About Alice

neck tat

In May 2012, a woman stops. Already retreated almost to the beginning of herself, she thinks: “Only death could be more silent.”

It is not the first time the careful construction of her days has collapsed. Her life resembles a too-often-rebuilt bridge still resonating at the frequency of past traumas as yet unacknowledged. Always she forges a new prosthetic self, a new stuttering engine of dreams and hope to propel her mind forward another year (or, if she’s lucky, a few) before her life crumbles once again.

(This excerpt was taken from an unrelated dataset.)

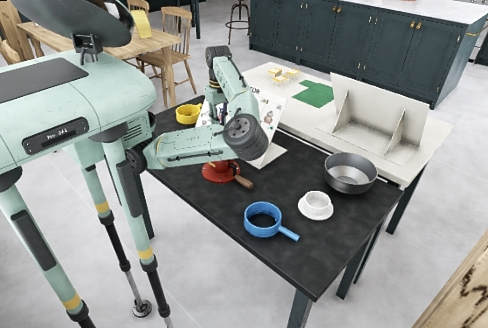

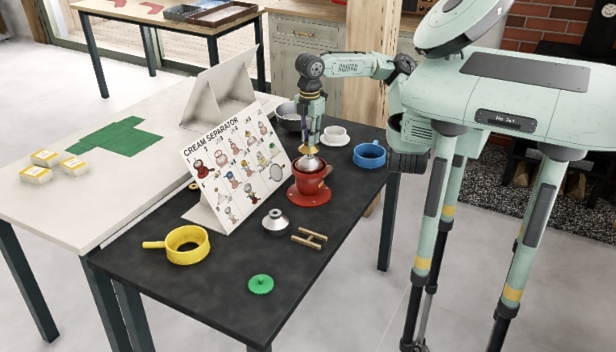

She is tired of masquerades. She decides to find her own self instead.

This blog records her journey back into voice.

Into my voice.

* * * * *

I quest for words that will stay where I put them and do what I tell them.

I find the labor strange. Often the language I uncover speaks me into bigger bones and fuller throat than I at first imagined.

Some of the words conceal as much as they reveal: rape, emotional abuse, sexual violence, intimate partner violence, dissociation, ptsd. Do you know me any better, if I tell you these are labels for what I discuss here?

I imagine architects for the Tower of Babel using such labels as I-beams and girders, deluded into the conviction that their definitions would hold solid enough to raise a human structure to the heavens.

* * * * *

We are made—all of us—from mud and transcendence.

I celebrate this kinship.

caapb narrow

* * * * *

Curious what you’ll encounter if you follow along? I write personal explorations into the irrepressible nature of traumatic events and the liminal powers of a red dress. And poems in which ancient kings snore. And social commentaries in which I get to pick my angry teeth with a rasp.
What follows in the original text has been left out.